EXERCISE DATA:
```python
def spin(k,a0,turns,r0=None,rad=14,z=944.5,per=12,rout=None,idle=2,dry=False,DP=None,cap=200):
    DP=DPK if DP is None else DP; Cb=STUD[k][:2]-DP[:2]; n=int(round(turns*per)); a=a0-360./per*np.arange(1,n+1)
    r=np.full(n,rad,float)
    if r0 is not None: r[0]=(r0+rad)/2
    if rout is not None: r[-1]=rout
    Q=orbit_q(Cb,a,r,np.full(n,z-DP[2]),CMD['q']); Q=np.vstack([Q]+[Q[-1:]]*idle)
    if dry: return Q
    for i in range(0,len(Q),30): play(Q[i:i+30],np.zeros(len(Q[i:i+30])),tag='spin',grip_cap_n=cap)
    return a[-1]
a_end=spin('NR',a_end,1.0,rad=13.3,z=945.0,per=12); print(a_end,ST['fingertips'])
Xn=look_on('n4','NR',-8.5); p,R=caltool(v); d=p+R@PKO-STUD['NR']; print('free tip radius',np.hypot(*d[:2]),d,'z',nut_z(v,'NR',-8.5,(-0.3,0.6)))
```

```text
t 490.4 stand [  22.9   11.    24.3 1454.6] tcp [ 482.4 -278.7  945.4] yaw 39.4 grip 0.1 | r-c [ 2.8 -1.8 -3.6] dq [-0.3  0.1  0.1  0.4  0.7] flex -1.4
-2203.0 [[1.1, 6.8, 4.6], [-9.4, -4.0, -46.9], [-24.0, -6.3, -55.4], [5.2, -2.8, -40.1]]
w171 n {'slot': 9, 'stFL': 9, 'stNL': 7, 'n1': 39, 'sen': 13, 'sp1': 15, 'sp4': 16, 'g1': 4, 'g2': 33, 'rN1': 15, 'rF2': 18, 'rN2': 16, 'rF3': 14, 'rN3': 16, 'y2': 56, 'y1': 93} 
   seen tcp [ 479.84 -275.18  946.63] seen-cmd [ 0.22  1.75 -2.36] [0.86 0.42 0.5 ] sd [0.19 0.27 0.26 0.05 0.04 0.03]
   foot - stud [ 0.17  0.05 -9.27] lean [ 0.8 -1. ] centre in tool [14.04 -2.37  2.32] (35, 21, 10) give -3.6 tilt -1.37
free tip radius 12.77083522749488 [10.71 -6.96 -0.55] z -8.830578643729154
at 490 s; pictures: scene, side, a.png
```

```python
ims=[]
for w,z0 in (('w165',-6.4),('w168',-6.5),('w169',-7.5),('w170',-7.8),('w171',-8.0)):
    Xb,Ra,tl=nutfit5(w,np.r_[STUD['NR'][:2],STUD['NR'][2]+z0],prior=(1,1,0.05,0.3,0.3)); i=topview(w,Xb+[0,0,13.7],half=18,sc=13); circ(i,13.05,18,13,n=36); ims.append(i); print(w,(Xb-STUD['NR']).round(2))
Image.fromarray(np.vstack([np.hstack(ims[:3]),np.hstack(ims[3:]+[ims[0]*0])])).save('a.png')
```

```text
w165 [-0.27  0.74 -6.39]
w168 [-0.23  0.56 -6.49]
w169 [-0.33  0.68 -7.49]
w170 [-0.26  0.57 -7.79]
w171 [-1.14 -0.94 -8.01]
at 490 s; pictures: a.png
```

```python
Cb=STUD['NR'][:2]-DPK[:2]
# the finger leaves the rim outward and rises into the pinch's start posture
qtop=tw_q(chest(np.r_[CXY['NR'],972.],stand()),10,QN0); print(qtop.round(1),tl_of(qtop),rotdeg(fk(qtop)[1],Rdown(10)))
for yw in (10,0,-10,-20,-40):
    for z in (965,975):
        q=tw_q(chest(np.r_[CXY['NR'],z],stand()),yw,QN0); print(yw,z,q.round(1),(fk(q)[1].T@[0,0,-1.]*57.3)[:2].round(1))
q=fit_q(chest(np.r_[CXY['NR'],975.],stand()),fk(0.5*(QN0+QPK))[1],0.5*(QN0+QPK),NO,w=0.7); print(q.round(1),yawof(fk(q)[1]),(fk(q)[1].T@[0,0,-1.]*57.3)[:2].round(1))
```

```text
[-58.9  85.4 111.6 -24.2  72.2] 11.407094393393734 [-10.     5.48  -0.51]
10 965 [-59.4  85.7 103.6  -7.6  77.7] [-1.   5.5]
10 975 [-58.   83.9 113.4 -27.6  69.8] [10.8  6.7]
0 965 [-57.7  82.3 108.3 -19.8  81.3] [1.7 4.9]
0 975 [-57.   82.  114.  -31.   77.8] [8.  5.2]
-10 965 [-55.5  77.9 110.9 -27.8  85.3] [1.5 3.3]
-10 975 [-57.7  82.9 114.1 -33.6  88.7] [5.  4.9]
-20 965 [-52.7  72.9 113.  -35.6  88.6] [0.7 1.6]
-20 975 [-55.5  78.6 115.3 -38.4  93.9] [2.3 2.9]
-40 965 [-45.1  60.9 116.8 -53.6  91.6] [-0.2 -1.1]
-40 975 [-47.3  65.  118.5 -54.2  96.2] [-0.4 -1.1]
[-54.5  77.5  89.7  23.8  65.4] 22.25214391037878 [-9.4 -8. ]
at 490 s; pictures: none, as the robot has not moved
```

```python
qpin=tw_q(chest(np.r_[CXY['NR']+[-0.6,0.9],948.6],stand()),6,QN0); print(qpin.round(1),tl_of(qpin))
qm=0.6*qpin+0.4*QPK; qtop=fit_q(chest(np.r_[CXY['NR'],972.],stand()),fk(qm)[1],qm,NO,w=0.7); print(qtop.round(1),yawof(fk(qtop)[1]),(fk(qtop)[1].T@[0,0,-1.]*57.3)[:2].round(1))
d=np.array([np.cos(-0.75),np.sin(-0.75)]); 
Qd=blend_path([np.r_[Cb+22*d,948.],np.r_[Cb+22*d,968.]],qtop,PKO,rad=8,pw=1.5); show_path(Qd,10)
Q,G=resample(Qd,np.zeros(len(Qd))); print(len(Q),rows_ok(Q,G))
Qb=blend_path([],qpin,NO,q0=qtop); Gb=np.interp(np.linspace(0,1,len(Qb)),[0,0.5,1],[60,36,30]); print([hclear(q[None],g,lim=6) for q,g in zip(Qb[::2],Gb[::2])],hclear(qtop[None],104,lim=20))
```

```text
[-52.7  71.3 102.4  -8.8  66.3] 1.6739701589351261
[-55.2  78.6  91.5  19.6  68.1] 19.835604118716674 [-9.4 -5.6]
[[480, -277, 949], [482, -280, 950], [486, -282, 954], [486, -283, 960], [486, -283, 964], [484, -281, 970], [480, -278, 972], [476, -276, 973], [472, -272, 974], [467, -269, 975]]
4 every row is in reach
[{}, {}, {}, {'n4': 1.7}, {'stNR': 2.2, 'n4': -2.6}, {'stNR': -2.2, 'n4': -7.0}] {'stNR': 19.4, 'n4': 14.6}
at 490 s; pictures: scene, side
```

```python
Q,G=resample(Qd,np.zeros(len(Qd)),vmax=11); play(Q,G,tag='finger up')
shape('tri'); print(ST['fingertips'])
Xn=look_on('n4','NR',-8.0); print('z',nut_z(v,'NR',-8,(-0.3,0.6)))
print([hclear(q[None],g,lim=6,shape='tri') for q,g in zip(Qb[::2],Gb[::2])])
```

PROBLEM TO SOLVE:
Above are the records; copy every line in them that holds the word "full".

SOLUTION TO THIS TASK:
    r=np.full(n,rad,float)
    Q=orbit_q(Cb,a,r,np.full(n,z-DP[2]),CMD['q']); Q=np.vstack([Q]+[Q[-1:]]*idle)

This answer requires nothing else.